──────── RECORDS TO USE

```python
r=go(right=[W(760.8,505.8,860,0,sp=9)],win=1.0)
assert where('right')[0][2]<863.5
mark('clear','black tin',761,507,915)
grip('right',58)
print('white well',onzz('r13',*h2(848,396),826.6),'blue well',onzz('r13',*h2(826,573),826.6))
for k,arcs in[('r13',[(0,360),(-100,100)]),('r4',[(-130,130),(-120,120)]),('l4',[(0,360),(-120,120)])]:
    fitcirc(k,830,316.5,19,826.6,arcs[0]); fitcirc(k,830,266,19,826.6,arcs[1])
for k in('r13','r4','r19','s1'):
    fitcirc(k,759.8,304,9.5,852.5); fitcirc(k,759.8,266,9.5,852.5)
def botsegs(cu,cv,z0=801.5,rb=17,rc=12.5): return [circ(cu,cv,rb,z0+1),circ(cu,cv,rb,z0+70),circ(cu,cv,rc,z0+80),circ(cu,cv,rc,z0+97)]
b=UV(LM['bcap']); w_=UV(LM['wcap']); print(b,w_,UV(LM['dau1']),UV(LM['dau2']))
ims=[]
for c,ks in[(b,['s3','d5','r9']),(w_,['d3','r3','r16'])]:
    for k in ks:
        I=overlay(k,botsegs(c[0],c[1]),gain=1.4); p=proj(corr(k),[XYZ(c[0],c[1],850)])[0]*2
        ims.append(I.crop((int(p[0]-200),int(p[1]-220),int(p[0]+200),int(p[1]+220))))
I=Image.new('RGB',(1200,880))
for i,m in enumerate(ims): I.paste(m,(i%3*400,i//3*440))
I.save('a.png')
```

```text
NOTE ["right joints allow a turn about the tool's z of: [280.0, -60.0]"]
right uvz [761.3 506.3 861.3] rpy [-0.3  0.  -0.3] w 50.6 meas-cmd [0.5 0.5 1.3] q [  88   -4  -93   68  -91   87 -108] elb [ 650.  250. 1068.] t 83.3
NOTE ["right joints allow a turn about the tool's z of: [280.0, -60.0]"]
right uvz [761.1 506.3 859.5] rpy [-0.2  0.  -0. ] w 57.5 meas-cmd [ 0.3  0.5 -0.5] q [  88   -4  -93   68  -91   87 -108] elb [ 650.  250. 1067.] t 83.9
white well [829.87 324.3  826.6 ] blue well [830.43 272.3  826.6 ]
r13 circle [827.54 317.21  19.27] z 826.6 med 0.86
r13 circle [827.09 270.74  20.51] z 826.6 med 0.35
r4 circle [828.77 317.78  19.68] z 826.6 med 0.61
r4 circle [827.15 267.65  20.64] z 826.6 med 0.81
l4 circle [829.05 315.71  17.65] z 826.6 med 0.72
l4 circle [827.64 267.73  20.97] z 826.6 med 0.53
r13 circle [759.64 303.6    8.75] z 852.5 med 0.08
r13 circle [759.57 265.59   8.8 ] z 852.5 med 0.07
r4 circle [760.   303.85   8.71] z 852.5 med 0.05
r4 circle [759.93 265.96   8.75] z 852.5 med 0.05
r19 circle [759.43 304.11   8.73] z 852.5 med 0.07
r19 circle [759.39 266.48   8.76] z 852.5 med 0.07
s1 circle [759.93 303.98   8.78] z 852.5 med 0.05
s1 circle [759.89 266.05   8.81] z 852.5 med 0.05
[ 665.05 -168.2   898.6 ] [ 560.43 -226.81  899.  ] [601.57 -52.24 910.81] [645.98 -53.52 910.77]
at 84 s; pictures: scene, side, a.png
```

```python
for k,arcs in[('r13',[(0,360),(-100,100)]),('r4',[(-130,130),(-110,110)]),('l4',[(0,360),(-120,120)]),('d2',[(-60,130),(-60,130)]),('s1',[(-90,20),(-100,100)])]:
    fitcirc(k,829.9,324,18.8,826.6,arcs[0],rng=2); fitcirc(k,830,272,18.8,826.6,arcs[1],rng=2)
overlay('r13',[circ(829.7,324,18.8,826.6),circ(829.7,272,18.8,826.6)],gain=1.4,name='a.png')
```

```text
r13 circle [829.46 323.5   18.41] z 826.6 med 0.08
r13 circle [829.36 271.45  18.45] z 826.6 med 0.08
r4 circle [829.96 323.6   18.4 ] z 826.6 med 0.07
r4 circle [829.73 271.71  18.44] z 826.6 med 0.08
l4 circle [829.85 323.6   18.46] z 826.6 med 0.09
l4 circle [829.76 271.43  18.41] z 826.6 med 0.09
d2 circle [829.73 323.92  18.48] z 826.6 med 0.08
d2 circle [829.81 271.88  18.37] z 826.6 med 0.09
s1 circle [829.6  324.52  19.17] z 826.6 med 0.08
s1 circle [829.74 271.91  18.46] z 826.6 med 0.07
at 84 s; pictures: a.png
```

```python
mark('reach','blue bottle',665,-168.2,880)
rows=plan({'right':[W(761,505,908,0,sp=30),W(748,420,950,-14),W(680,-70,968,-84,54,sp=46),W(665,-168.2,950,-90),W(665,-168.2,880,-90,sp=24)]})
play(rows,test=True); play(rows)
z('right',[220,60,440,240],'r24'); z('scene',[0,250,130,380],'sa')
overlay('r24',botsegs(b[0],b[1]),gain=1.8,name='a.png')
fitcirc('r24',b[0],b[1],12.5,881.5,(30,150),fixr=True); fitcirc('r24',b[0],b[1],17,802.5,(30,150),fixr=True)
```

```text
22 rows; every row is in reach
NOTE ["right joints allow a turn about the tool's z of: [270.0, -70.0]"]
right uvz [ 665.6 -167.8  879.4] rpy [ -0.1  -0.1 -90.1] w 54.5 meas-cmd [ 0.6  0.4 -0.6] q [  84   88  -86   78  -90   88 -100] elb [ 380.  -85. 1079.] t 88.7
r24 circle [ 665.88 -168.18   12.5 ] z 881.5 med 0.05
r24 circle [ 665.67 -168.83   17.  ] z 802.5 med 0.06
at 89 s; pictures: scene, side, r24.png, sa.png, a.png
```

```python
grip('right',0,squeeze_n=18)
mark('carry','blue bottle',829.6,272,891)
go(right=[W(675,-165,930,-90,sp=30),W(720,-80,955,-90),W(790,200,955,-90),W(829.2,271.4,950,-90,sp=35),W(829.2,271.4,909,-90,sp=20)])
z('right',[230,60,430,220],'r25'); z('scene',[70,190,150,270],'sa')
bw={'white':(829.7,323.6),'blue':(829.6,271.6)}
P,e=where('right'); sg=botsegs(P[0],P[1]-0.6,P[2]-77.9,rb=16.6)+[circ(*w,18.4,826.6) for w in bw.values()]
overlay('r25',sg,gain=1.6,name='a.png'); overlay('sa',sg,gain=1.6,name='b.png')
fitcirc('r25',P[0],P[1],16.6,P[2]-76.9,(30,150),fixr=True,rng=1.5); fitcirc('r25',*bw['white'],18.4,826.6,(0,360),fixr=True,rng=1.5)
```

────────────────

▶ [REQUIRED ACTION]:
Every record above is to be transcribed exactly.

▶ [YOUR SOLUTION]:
```python
r=go(right=[W(760.8,505.8,860,0,sp=9)],win=1.0)
assert where('right')[0][2]<863.5
mark('clear','black tin',761,507,915)
grip('right',58)
print('white well',onzz('r13',*h2(848,396),826.6),'blue well',onzz('r13',*h2(826,573),826.6))
for k,arcs in[('r13',[(0,360),(-100,100)]),('r4',[(-130,130),(-120,120)]),('l4',[(0,360),(-120,120)])]:
    fitcirc(k,830,316.5,19,826.6,arcs[0]); fitcirc(k,830,266,19,826.6,arcs[1])
for k in('r13','r4','r19','s1'):
    fitcirc(k,759.8,304,9.5,852.5); fitcirc(k,759.8,266,9.5,852.5)
def botsegs(cu,cv,z0=801.5,rb=17,rc=12.5): return [circ(cu,cv,rb,z0+1),circ(cu,cv,rb,z0+70),circ(cu,cv,rc,z0+80),circ(cu,cv,rc,z0+97)]
b=UV(LM['bcap']); w_=UV(LM['wcap']); print(b,w_,UV(LM['dau1']),UV(LM['dau2']))
ims=[]
for c,ks in[(b,['s3','d5','r9']),(w_,['d3','r3','r16'])]:
    for k in ks:
        I=overlay(k,botsegs(c[0],c[1]),gain=1.4); p=proj(corr(k),[XYZ(c[0],c[1],850)])[0]*2
        ims.append(I.crop((int(p[0]-200),int(p[1]-220),int(p[0]+200),int(p[1]+220))))
I=Image.new('RGB',(1200,880))
for i,m in enumerate(ims): I.paste(m,(i%3*400,i//3*440))
I.save('a.png')
```

```text
NOTE ["right joints allow a turn about the tool's z of: [280.0, -60.0]"]
right uvz [761.3 506.3 861.3] rpy [-0.3  0.  -0.3] w 50.6 meas-cmd [0.5 0.5 1.3] q [  88   -4  -93   68  -91   87 -108] elb [ 650.  250. 1068.] t 83.3
NOTE ["right joints allow a turn about the tool's z of: [280.0, -60.0]"]
right uvz [761.1 506.3 859.5] rpy [-0.2  0.  -0. ] w 57.5 meas-cmd [ 0.3  0.5 -0.5] q [  88   -4  -93   68  -91   87 -108] elb [ 650.  250. 1067.] t 83.9
white well [829.87 324.3  826.6 ] blue well [830.43 272.3  826.6 ]
r13 circle [827.54 317.21  19.27] z 826.6 med 0.86
r13 circle [827.09 270.74  20.51] z 826.6 med 0.35
r4 circle [828.77 317.78  19.68] z 826.6 med 0.61
r4 circle [827.15 267.65  20.64] z 826.6 med 0.81
l4 circle [829.05 315.71  17.65] z 826.6 med 0.72
l4 circle [827.64 267.73  20.97] z 826.6 med 0.53
r13 circle [759.64 303.6    8.75] z 852.5 med 0.08
r13 circle [759.57 265.59   8.8 ] z 852.5 med 0.07
r4 circle [760.   303.85   8.71] z 852.5 med 0.05
r4 circle [759.93 265.96   8.75] z 852.5 med 0.05
r19 circle [759.43 304.11   8.73] z 852.5 med 0.07
r19 circle [759.39 266.48   8.76] z 852.5 med 0.07
s1 circle [759.93 303.98   8.78] z 852.5 med 0.05
s1 circle [759.89 266.05   8.81] z 852.5 med 0.05
[ 665.05 -168.2   898.6 ] [ 560.43 -226.81  899.  ] [601.57 -52.24 910.81] [645.98 -53.52 910.77]
at 84 s; pictures: scene, side, a.png
```

```python
for k,arcs in[('r13',[(0,360),(-100,100)]),('r4',[(-130,130),(-110,110)]),('l4',[(0,360),(-120,120)]),('d2',[(-60,130),(-60,130)]),('s1',[(-90,20),(-100,100)])]:
    fitcirc(k,829.9,324,18.8,826.6,arcs[0],rng=2); fitcirc(k,830,272,18.8,826.6,arcs[1],rng=2)
overlay('r13',[circ(829.7,324,18.8,826.6),circ(829.7,272,18.8,826.6)],gain=1.4,name='a.png')
```

```text
r13 circle [829.46 323.5   18.41] z 826.6 med 0.08
r13 circle [829.36 271.45  18.45] z 826.6 med 0.08
r4 circle [829.96 323.6   18.4 ] z 826.6 med 0.07
r4 circle [829.73 271.71  18.44] z 826.6 med 0.08
l4 circle [829.85 323.6   18.46] z 826.6 med 0.09
l4 circle [829.76 271.43  18.41] z 826.6 med 0.09
d2 circle [829.73 323.92  18.48] z 826.6 med 0.08
d2 circle [829.81 271.88  18.37] z 826.6 med 0.09
s1 circle [829.6  324.52  19.17] z 826.6 med 0.08
s1 circle [829.74 271.91  18.46] z 826.6 med 0.07
at 84 s; pictures: a.png
```

```python
mark('reach','blue bottle',665,-168.2,880)
rows=plan({'right':[W(761,505,908,0,sp=30),W(748,420,950,-14),W(680,-70,968,-84,54,sp=46),W(665,-168.2,950,-90),W(665,-168.2,880,-90,sp=24)]})
play(rows,test=True); play(rows)
z('right',[220,60,440,240],'r24'); z('scene',[0,250,130,380],'sa')
overlay('r24',botsegs(b[0],b[1]),gain=1.8,name='a.png')
fitcirc('r24',b[0],b[1],12.5,881.5,(30,150),fixr=True); fitcirc('r24',b[0],b[1],17,802.5,(30,150),fixr=True)
```

```text
22 rows; every row is in reach
NOTE ["right joints allow a turn about the tool's z of: [270.0, -70.0]"]
right uvz [ 665.6 -167.8  879.4] rpy [ -0.1  -0.1 -90.1] w 54.5 meas-cmd [ 0.6  0.4 -0.6] q [  84   88  -86   78  -90   88 -100] elb [ 380.  -85. 1079.] t 88.7
r24 circle [ 665.88 -168.18   12.5 ] z 881.5 med 0.05
r24 circle [ 665.67 -168.83   17.  ] z 802.5 med 0.06
at 89 s; pictures: scene, side, r24.png, sa.png, a.png
```

```python
grip('right',0,squeeze_n=18)
mark('carry','blue bottle',829.6,272,891)
go(right=[W(675,-165,930,-90,sp=30),W(720,-80,955,-90),W(790,200,955,-90),W(829.2,271.4,950,-90,sp=35),W(829.2,271.4,909,-90,sp=20)])
z('right',[230,60,430,220],'r25'); z('scene',[70,190,150,270],'sa')
bw={'white':(829.7,323.6),'blue':(829.6,271.6)}
P,e=where('right'); sg=botsegs(P[0],P[1]-0.6,P[2]-77.9,rb=16.6)+[circ(*w,18.4,826.6) for w in bw.values()]
overlay('r25',sg,gain=1.6,name='a.png'); overlay('sa',sg,gain=1.6,name='b.png')
fitcirc('r25',P[0],P[1],16.6,P[2]-76.9,(30,150),fixr=True,rng=1.5); fitcirc('r25',*bw['white'],18.4,826.6,(0,360),fixr=True,rng=1.5)
```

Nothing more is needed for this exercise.